The odd numbers are the integers not divisible by 2. Thus all prime numbers (other than 2) are odd. The odd numbers satisfy the congruences ${\displaystyle \scriptstyle n\,\equiv \,1{\pmod {2}}\,}$ and ${\displaystyle \scriptstyle n\,\equiv \,\pm 1{\pmod {4}}\,}$.

The odd numbers are the square gnomonic numbers, i.e.

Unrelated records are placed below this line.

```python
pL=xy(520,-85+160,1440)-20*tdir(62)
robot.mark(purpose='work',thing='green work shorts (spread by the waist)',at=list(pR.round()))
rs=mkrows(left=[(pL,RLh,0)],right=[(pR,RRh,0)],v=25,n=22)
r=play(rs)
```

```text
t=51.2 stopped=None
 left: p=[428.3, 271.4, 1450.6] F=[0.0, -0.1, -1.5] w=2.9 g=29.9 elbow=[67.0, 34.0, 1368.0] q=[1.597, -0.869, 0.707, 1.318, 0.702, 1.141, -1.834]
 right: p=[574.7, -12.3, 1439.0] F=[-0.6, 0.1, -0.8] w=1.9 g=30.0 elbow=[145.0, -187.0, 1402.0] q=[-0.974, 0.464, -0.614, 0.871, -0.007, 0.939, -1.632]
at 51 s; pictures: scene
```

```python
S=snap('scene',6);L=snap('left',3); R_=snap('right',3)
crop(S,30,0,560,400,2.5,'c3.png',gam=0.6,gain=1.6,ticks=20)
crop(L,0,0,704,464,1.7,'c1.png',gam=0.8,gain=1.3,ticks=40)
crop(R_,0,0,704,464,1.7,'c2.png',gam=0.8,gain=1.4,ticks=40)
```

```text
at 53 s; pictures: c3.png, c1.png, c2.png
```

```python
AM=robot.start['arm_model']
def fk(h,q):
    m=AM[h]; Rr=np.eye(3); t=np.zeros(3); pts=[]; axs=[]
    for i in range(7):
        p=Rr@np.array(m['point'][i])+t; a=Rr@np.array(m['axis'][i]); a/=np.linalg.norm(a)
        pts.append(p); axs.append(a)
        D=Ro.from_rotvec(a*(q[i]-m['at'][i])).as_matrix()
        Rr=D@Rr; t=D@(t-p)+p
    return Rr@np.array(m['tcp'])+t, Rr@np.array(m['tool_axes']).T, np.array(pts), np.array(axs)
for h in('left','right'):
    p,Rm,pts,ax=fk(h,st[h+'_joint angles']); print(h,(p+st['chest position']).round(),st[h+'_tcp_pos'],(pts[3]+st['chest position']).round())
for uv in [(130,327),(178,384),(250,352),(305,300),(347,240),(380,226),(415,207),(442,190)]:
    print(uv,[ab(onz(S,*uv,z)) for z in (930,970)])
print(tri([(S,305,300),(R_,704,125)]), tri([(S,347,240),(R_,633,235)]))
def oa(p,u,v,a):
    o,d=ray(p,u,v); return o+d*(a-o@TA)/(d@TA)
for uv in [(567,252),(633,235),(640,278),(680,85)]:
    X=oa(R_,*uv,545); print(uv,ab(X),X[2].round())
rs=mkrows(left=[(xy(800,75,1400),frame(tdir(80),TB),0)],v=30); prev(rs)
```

${\displaystyle 2n+1=(n+1)^{2}-n^{2},\,n\geq 0.\,}$

The generating function of odd numbers ${\displaystyle \scriptstyle 2n-1,\,n\,\geq \,1,\,\,}$ is

${\displaystyle G_{\{2n-1,\,n\geq 1\}}(x)\equiv \sum _{n=1}^{\infty }(2n-1){\frac {x^{n}}{n!}}={\frac {x(x+1)}{(x-1)^{2}}}\,}$

The generating function of odd numbers ${\displaystyle \scriptstyle 2n+1,\,n\,\geq \,0,\,\,}$ is

${\displaystyle G_{\{2n+1,\,n\geq 0\}}(x)\equiv \sum _{n=0}^{\infty }(2n+1){\frac {x^{n}}{n!}}={\frac {(x+1)}{(x-1)^{2}}}\,}$

The positive odd numbers are listed in A005408.